Note
This document presents the infrastructure and operation of containerized component deployment for the Vera C. Rubin Observatory.
1 Introduction¶
Many of the control system components, but not all, have been developed for deployment via Docker containers. Initially we leveraged docker-compose as a mechanism for prototyping container deployment to host services. With the proliferation of Kubernetes (k8s) clusters around the Vera C. Rubin Observatory and the associated sites, a new style of deployment and configuration is needed. We will leverage the experience SQuaRE has gained deploying the EFD and Nublado services and use a similar system based on Helm charts and ArgoCD configuration and deployment. The following sections will discuss the two key components and then will be expanded into including operation aspects as experience on that front is gained.
2 Helm Charts¶
The CSC deployment starts with a Helm chart. We are currently adopting version 1.4 of ArgoCD which works with Helm version 2. The code for the charts are kept in the Helm chart Github repository. The next two sections will discuss each chart in detail. For a description of the APIs used, consult the Kubernetes documentation reference. The chart sections will not go into great detail on the content of each API delivered. Each chart section will list all of the possible configuration aspects that each chart is delivering, but full use of that configuration is left to the ArgoCD Configuration section and examples will be provided there. For the CSC deployment, we will run a single container per pod on Kubernetes. The Kafka producers will follow the same pattern.

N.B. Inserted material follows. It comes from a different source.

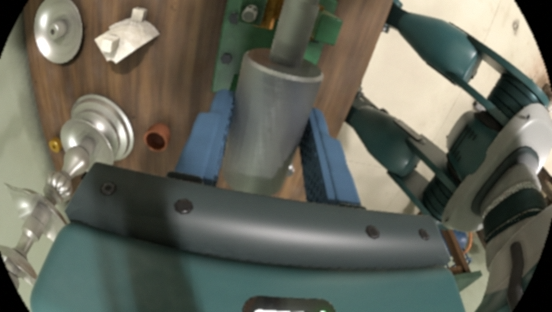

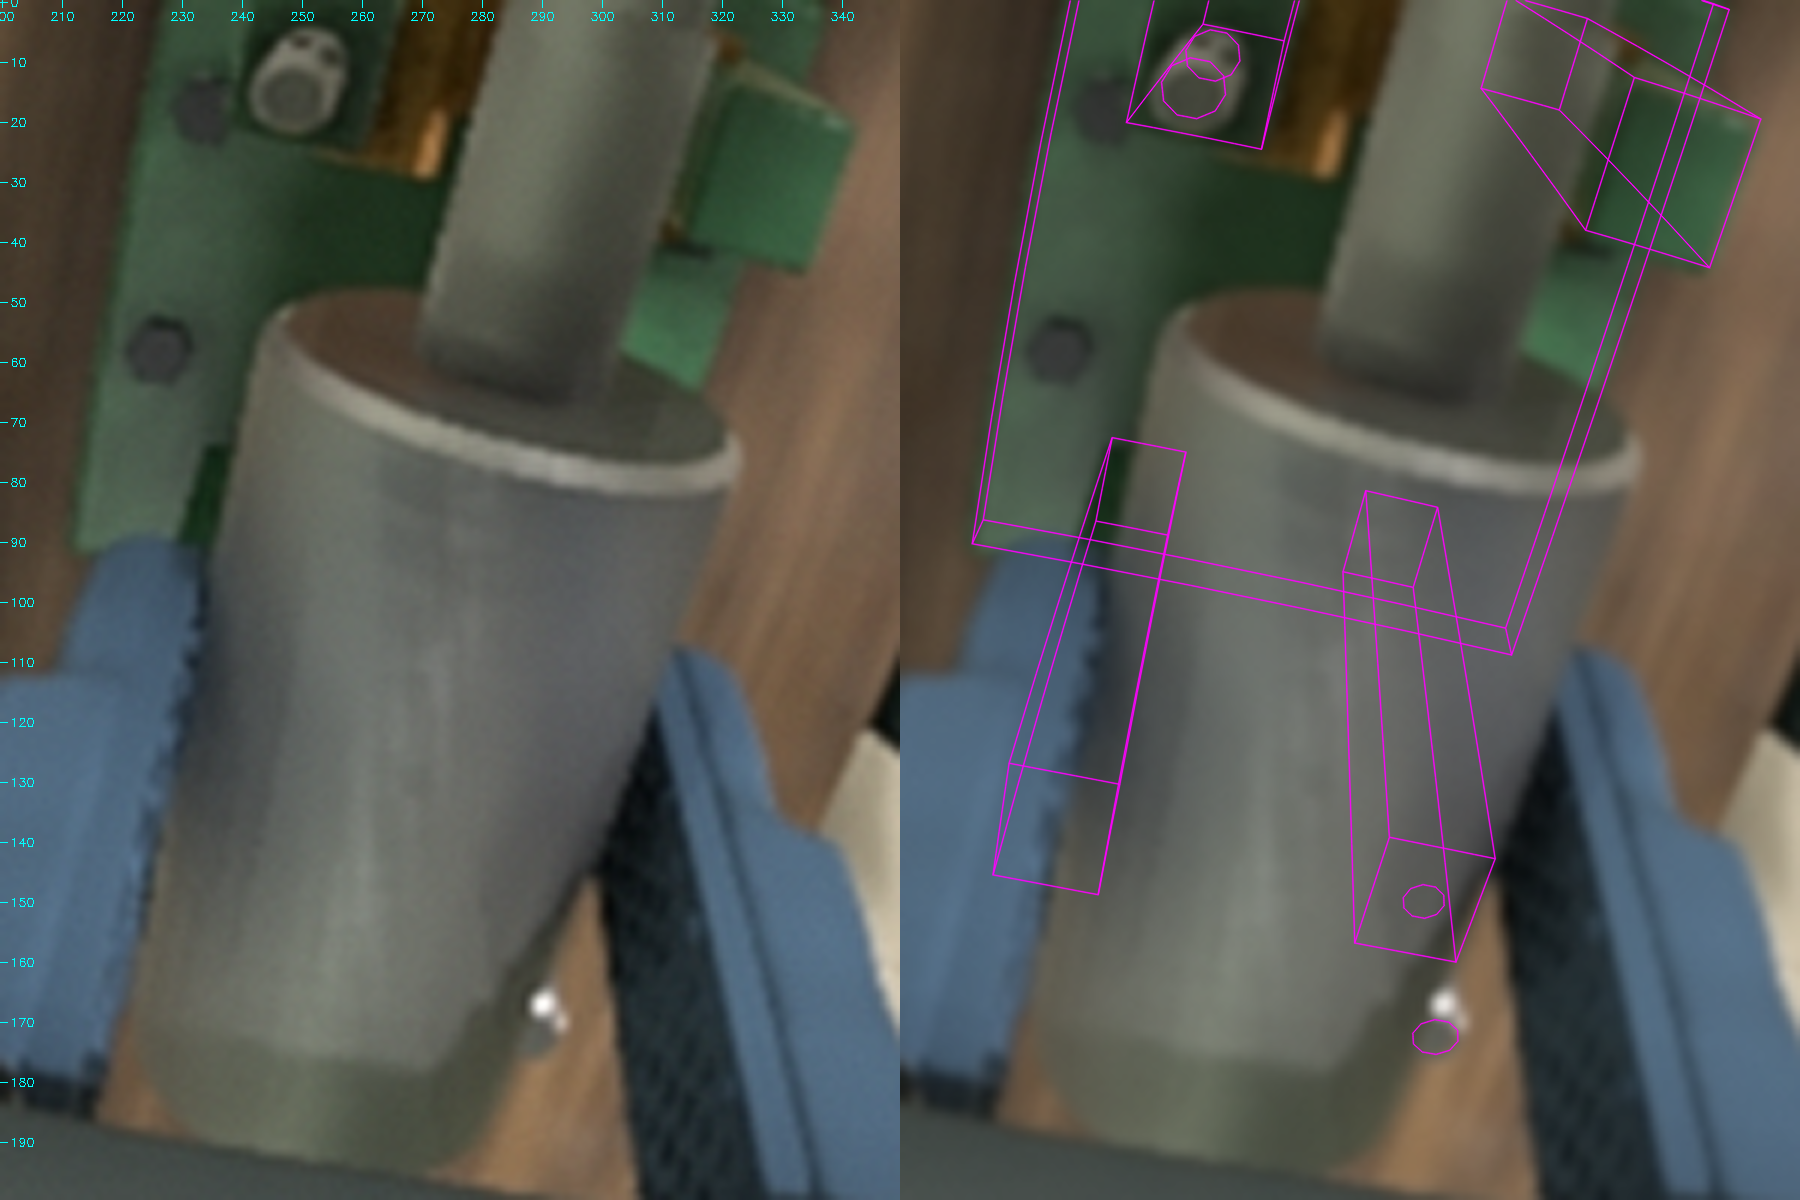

2.1 Cluster Configuration Chart¶
This chart (cluster-config) is responsible for setting up all of the namespaces for a Kubernetes cluster by using Namespace from the Kubernetes Cluster API. Its only configuration is a list of namespaces that the cluster will use.
| YAML Key | Description |
|---|---|
| namespaces | This holds a list of namespaces for the cluster |
2.2 OSPL Configuration Chart¶
This chart (ospl-config) is responsible for ensuring the network interface for OpenSplice DDS communication is set to listen to the proper one on a Kubernetes cluster. The multus CNI provides the multicast interface on the Kubernetes cluster for the pods. The chart uses ConfigMap from the Kubernetes Config and Storage API to provide the ospl.xml file for all of the cluster’s namespaces.

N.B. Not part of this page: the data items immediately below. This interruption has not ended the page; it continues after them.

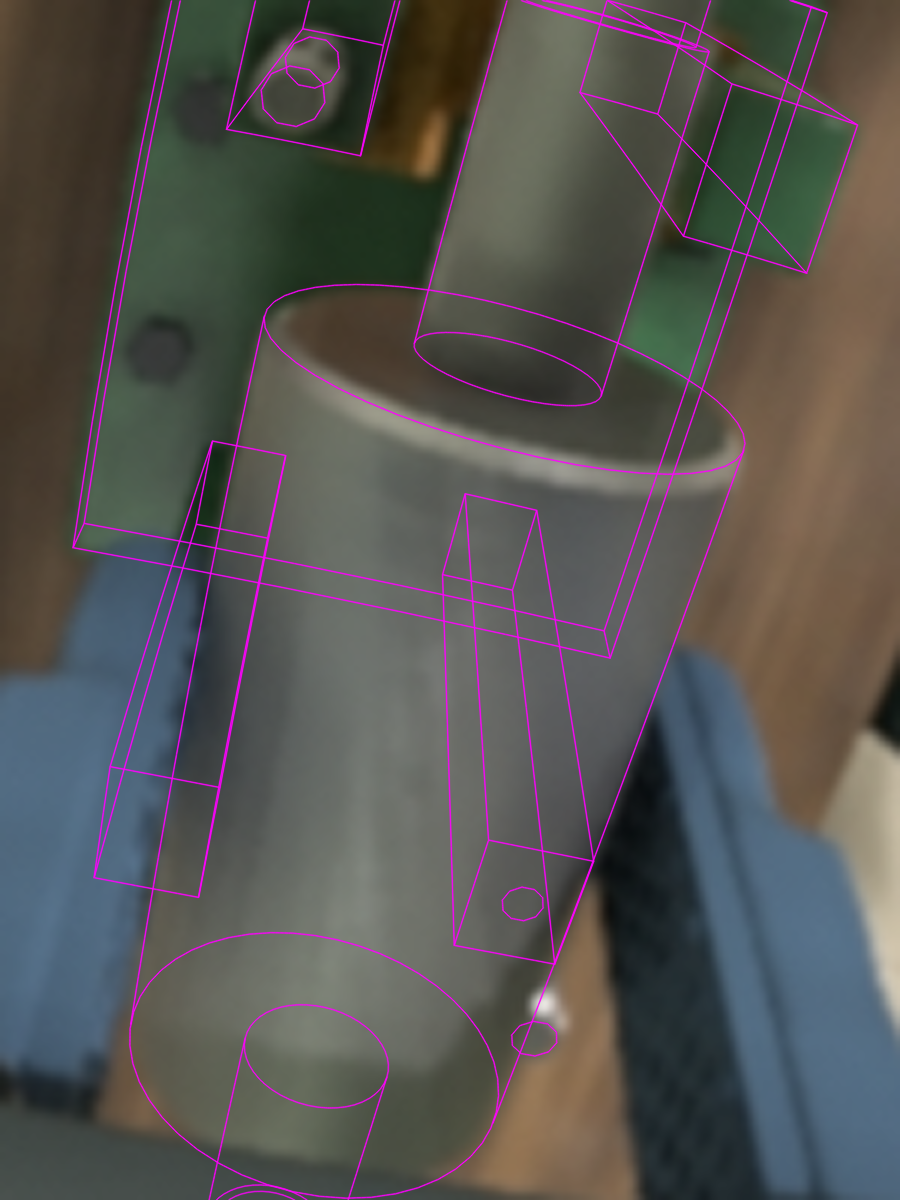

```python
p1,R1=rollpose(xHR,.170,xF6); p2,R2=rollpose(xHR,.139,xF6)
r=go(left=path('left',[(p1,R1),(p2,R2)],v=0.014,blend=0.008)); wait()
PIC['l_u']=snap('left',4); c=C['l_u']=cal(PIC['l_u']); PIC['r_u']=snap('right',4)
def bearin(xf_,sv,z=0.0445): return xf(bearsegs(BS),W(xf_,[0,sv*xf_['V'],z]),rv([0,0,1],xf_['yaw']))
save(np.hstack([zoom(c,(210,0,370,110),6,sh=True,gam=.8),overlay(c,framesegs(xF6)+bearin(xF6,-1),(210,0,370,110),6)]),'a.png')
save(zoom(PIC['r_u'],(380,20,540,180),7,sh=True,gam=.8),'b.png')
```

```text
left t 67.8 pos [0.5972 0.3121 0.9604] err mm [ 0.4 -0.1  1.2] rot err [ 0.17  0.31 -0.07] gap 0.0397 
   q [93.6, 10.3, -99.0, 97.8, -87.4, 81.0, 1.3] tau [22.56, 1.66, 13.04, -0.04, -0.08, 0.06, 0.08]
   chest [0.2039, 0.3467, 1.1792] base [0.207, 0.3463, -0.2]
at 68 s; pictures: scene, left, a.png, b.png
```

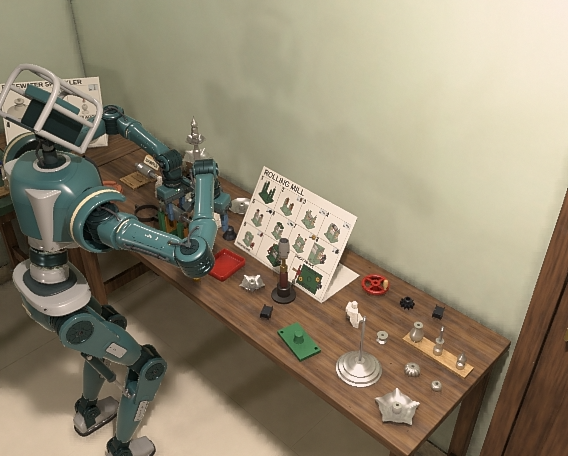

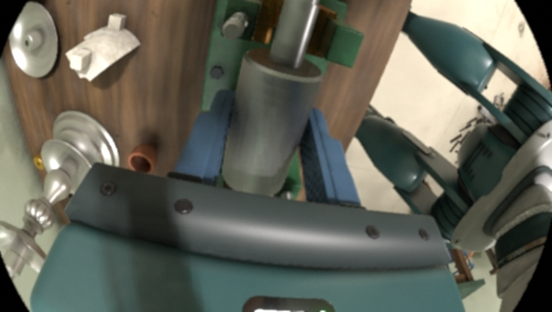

| YAML Key | Description |
|---|---|
| namespaces | This holds a list of namespaces for the cluster |
| networkInterface | The name of the multus CNI interface |
2.3 Kafka Producer Chart¶
While not a true control component, the Kafka producers are nevertheless an important part of the control system landscape. They have the capability to convert the SAL messages into Kafka messages that are then ingested into the Engineering Facilities Database (EFD). See [Fau20] for more details.

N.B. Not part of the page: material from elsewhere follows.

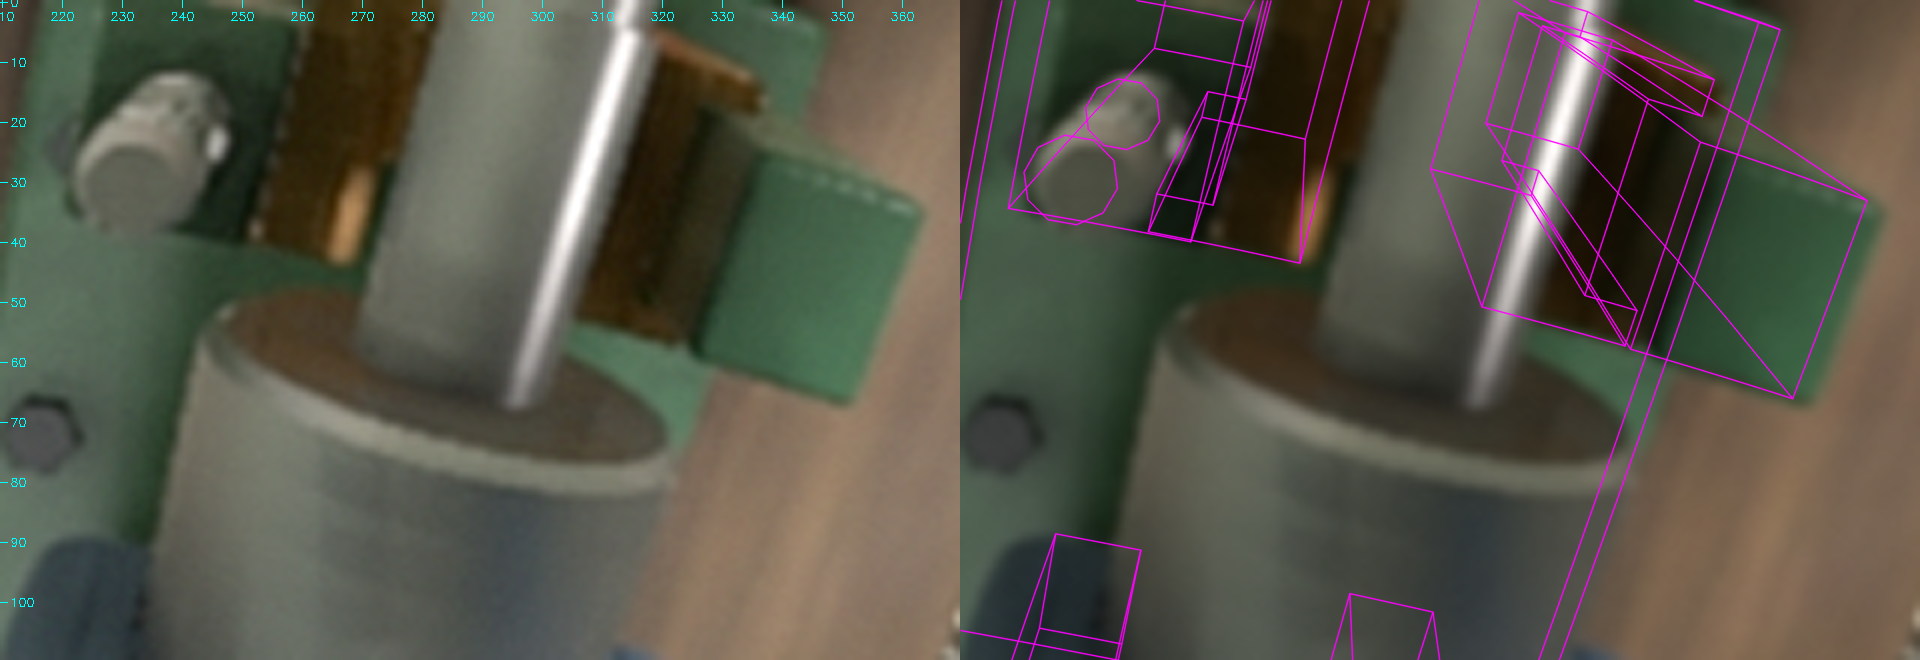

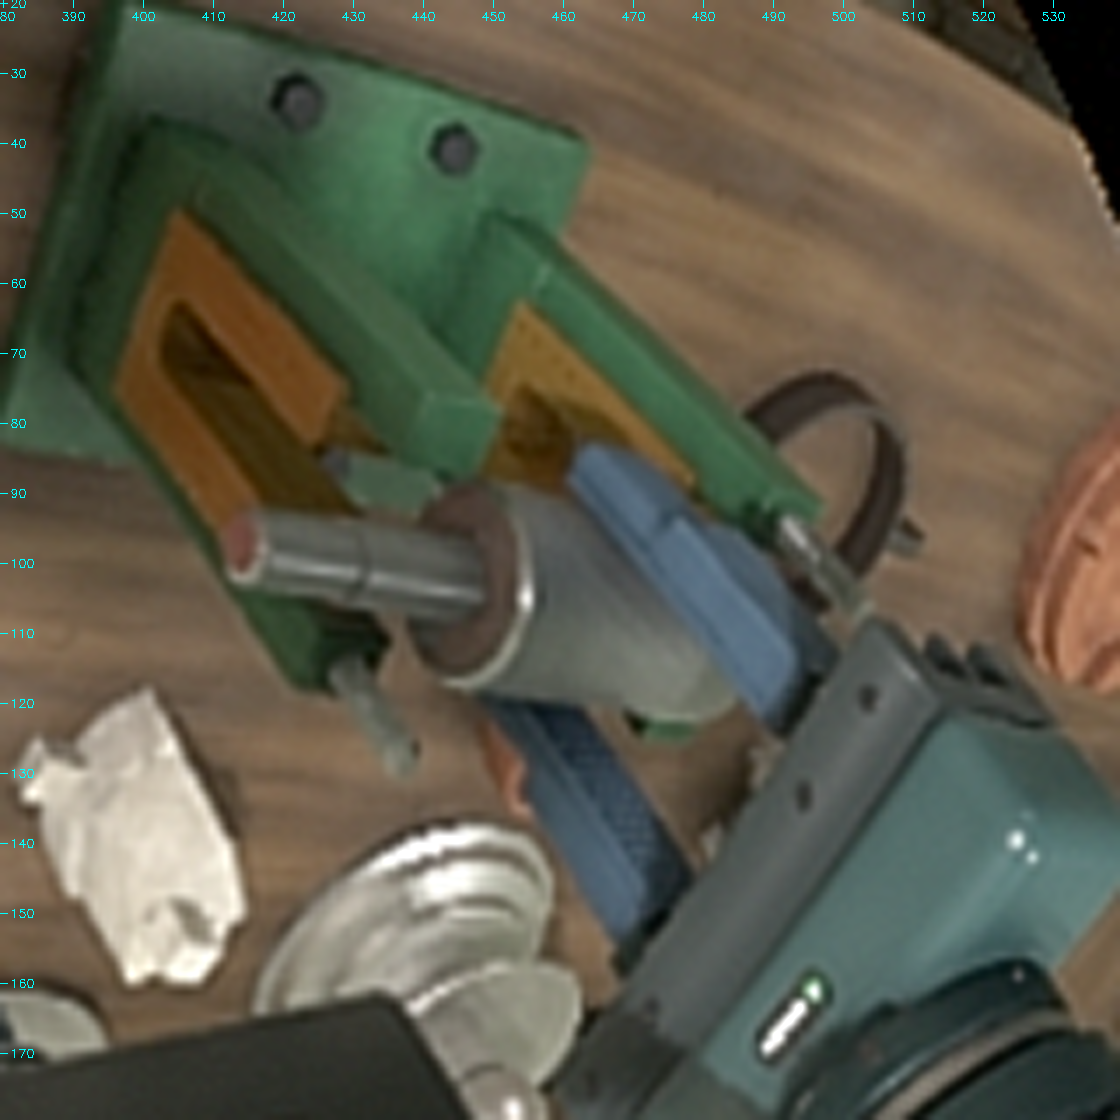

The chart consists of a single Kubernetes Workloads API: Deployment. The Deployment API allows for restarts if a particular pod dies which assists in keeping the producers up and running all the time. For each producer specified in the configuration, a deployment will be created. We will now cover the configuration options for the chart.
| YAML Key | Description |
|---|---|
| image | This section holds the configuration of the container image |
| image.repository | The Docker registry name of the container image to use for the producers |
| image.tag | The tag of the container image to use for the producers |
| image.pullPolicy | The policy to apply when pulling an image for deployment |
| image.nexus3 | The tag name for the Nexus3 Docker repository secrets if private images need to be pulled |
| env | This section holds environment configuration for the producer container |
| env.lsstDdsDomain | The LSST_DDS_DOMAIN name applied to all producer containers |
| env.brokerIp | The URI for the Kafka broker that received the generated Kafka messages |
| env.brokerPort | The port associated with the Kafka broker specified in brokerIp |
| env.registryAddr | The URL for the Kafka broker associated schema registry |
| env.partitions | The number of partitions that the producers are supporting |
| env.replication | The number of replications available to the producers |
| env.waitAck | The number of Kafka brokers to wait for an ack from |
| env.logLevel | This value determines the logging level for the producers |
| producers | This section holds the configuration of the individual producers [1] |
| producers.name | This key gives a name to the producer deployment and can be repeated |
| producers.name.cscs [2] | The list of CSCs that the named producer will monitor |
| producers.name.image | This section provides optional override of the default image section |
| producers.name.image.repository | The Docker registry container image name to use for the named producer |
| producers.name.image.tag | The container image tag to use for the named producer |
| producers.name.image.pullPolicy | The policy to apply when pulling an image for named producer deployment |
| producers.name.env | This section provides optional override of the defaults env section |
| producers.name.env.lsstDdsDomain | The LSST_DDS_DOMAIN name applied the named producer container |
| producers.name.env.partitions | The number of partitions that the named producer is supporting |
| producers.name.env.replication | The number of replications available to the named producer |
| producers.name.env.waitAck | The number of Kafka brokers to wait for an ack from for the named producer |
| producers.name.env.logLevel | This value determines the logging level for the named producer |
| namespace | This is the namespace in which the producers will be placed |
| [1] | A given producer is given a name key that is used to identify that producer (e.g. auxtel). |
| [2] | The characters >- are used after the key so that the CSCs can be specified in a list |
Note
The brokerIp, brokerPort and registryAddr of the env section are not overrideable in the producers.name.env section. The nexus3 of the image section is not overrideable in the producers.name.image section. Control of those items is on a site basis. All producers at a given site will always use the same information.
2.4 CSC Chart¶
Instead of having charts for every CSC, we employ an approach of having one chart that describes all the different CSC variants. There are four main variants that the chart supports:
- simple
- A CSC that requires no special interventions and uses only environment variables for configuration
- entrypoint
- A CSC that uses an override script for the container entrypoint.
- imagePullSecrets
- A CSC that requires the use of the Nexus3 repository and need access credentials for pulling the associated image
- volumeMount
- A CSC that requires access to a physical disk store in order to transfer information into the running container
The chart consists of the Job Kubernetes Workflows API, ConfigMap and PersistentVolumeClaim Kubernetes Config and Storage APIs. The Job API is used to provide correct behavior when a CSC is sent of OFFLINE mode, the pod should not restart. If the CSC dies for an unknown reason, not one caught by a FAULT state transition, a new pod will be started and the CSC will then come up in its lowest control state. The old pod will remain in a failed state, but available for interrogation about the problem. The other APIs are used to support the non-simple CSC variants. They will be mentioned in the configuration description which we will turn to next.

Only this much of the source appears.